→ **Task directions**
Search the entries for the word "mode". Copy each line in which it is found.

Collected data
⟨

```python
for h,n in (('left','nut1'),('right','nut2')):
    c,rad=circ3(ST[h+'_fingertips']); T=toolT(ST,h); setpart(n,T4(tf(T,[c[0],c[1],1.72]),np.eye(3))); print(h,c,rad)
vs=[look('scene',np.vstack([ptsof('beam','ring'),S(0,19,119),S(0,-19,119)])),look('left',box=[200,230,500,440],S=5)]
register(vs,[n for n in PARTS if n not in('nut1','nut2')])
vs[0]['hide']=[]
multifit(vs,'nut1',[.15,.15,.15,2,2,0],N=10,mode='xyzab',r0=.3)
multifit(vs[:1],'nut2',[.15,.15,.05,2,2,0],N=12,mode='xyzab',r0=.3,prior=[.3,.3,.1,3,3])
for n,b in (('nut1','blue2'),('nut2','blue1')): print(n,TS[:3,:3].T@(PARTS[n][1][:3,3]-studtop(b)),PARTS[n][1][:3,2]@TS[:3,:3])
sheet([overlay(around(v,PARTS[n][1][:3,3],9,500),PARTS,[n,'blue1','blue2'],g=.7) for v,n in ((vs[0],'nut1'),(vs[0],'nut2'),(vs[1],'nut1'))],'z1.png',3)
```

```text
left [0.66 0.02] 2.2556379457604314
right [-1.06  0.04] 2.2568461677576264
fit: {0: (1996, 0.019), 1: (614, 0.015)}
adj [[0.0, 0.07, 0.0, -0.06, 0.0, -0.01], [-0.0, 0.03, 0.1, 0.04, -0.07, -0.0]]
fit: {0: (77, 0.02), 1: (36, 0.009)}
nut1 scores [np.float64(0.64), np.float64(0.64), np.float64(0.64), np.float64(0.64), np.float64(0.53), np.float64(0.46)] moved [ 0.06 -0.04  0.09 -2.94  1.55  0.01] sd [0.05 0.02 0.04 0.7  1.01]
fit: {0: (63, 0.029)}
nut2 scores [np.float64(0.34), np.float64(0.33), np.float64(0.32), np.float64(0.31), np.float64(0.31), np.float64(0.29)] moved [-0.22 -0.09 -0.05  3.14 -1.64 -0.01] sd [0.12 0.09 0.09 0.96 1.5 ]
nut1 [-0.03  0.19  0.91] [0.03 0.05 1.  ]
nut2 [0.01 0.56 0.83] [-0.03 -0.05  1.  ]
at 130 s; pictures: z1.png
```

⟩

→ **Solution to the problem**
multifit(vs,'nut1',[.15,.15,.15,2,2,0],N=10,mode='xyzab',r0=.3)
multifit(vs[:1],'nut2',[.15,.15,.05,2,2,0],N=12,mode='xyzab',r0=.3,prior=[.3,.3,.1,3,3])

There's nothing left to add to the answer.